Il primo giorno dell'anno viene celebrato in modi diversi nelle diverse regioni del Maghreb. Perlopiù è tradizionale un pasto con cibi particolari, diversi da regione a regione (per esempio un cuscus alle sette verdure), ma in molte regioni è anche previsto il sacrificio di un animale (di solito un pollo).[20]

Un tratto caratteristico di questa festività, che spesso si confonde con quella islamica dell'ashura (vedasi più avanti), è la presenza, in molte regioni, di invocazioni rituali con formule tipo bennayu, babiyyanu, bu-ini, ecc., tutte espressioni che, secondo molti studiosi, potrebbero rappresentare la corruzione di antichi auguri di bonus annus/bonum annum[21].

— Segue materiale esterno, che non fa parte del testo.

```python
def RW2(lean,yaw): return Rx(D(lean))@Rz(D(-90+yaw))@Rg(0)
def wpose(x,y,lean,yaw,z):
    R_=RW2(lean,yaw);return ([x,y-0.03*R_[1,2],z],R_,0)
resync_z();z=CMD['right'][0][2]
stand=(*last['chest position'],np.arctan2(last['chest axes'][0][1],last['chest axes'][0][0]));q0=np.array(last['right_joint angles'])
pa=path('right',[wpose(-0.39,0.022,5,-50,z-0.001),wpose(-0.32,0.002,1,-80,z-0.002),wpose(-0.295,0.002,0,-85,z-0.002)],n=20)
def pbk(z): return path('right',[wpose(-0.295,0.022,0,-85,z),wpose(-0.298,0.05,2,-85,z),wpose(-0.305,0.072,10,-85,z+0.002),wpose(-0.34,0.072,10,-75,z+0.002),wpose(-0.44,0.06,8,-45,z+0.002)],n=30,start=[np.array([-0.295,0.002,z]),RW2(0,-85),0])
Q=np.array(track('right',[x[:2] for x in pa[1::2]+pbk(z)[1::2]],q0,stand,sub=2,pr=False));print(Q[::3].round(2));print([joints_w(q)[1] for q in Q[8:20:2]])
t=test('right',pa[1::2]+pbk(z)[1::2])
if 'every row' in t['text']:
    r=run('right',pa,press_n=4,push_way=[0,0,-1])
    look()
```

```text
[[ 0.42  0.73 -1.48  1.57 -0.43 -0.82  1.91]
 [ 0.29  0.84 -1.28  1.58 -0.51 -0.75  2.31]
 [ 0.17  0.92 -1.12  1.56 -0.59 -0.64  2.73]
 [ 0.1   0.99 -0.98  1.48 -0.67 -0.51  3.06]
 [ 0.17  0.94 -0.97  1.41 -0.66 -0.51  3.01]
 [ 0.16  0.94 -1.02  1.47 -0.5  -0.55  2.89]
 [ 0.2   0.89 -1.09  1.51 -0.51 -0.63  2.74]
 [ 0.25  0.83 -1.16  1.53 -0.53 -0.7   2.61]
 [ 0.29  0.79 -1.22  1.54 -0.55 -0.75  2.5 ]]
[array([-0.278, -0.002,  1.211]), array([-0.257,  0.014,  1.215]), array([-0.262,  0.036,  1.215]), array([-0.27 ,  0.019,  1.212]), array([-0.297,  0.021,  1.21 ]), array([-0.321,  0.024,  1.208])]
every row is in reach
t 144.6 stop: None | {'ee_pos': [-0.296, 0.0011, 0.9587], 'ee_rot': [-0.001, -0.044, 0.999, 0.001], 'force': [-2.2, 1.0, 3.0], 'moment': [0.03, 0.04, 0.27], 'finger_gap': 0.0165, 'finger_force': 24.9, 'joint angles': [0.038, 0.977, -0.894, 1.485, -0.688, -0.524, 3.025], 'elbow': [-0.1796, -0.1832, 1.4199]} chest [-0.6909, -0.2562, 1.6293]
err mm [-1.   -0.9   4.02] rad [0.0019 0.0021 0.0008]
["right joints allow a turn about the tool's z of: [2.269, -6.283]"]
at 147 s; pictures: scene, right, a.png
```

Un aspetto curioso delle celebrazioni di Yennayer riguarda la data del capodanno. Benché la data di questa ricorrenza fosse un tempo dovunque il 14 gennaio[22], per un probabile errore introdotto da alcune associazioni culturali berbere molto attive nel restaurare usanze in via di sparizione, oggi in gran parte dell'Algeria è opinione comune che la data del "capodanno berbero" vada considerata il 12 e non il 14 gennaio. In precedenza la celebrazione in corrispondenza del 12, due giorni prima di quella tradizionale, era stata esplicitamente segnalata nella città di Orano[23].

Lḥusum/imbarken

Prima che finisca del tutto il freddo e cominci in pieno la primavera, vi è un periodo dell'anno molto temuto, di dieci giorni a cavallo tra i mesi di furar e mars (gli ultimi 5 di furar e i primi 5 di mars). È un periodo caratterizzato da forti venti e in cui l'uomo dovrebbe cessare molte attività (agricole e artigianali), non dovrebbe sposarsi né uscire la notte, e in generale dovrebbe lasciare campo libero a delle potenze misteriose, che in quel periodo sono particolarmente attive e celebrano i propri matrimoni (queste creature a Gerba vengono chiamate, per tabù linguistico, imbarken, cioè "i benedetti" e danno il nome a tutto questo periodo)[24].

Ssmaym/Awussu

Come il freddo intenso dell'inverno, anche la canicola dura 40 giorni,[25] dal 12 yulyuz (equivalente al 25 luglio) al 20 shutanbir (equivalente al 2 settembre). Il momento centrale del periodo è il primo di ghusht ("agosto") (anche il nome di awussu, diffuso in Tunisia e Libia, sembra risalire al latino augustus) In questa data vengono compiuti particolari riti, di evidente tradizione preislamica ma anche precristiana. Si tratta in particolare di falò estivi (che peraltro in molte località si svolgono intorno al solstizio d'estate: un'usanza già condannata come pagana da sant'Agostino[26]), oppure di riti d'acqua, come quelli, diffusi nelle località costiere della Tunisia e della Tripolitania che prevedono, per tre notti, di tuffarsi nelle onde del mare allo scopo di preservare la salute. In queste cerimonie sono solite entrare in acqua famiglie intere, portando con sé anche animali domestici. Anche se il rito è stato rivisitato in chiave islamica (quelle notti l'acqua del pozzo di Zemzem, a La Mecca, traboccherebbe, e nel mare vi sarebbero delle benefiche ondate di acqua dolce), molti chiamano questa festa "le notti dell'errore". Era infatti usanza che, per procurare fertilità e abbondanza, uomini e donne si accoppiassero tra i flutti.[27]

Iweǧǧiben

Un altro periodo molto importante per il calendario agrario è quello dell'aratura. La data che si considera fondamentale a questo proposito è il 17 di (k)tuber, in cui si può cominciare ad arare i campi.[28] Questo periodo in berbero viene chiamato aweǧǧeb o iweǧǧiben da un verbo che significa "essere opportuno, necessario" ; in arabo viene chiamato ḥertadem, vale a dire "l'aratura di Adamo", perché in quella data il nostro comune progenitore avrebbe cominciato i suoi lavori agricoli.[29]}

Interferenze col calendario islamico

A seguito dei contatti protratti per secoli con la cultura arabo-islamica, le manifestazioni che erano legate al calendario giuliano si sono a volte integrate nel calendario islamico, portando alla soppressione di alcune festività tradizionali od alla creazione di doppioni.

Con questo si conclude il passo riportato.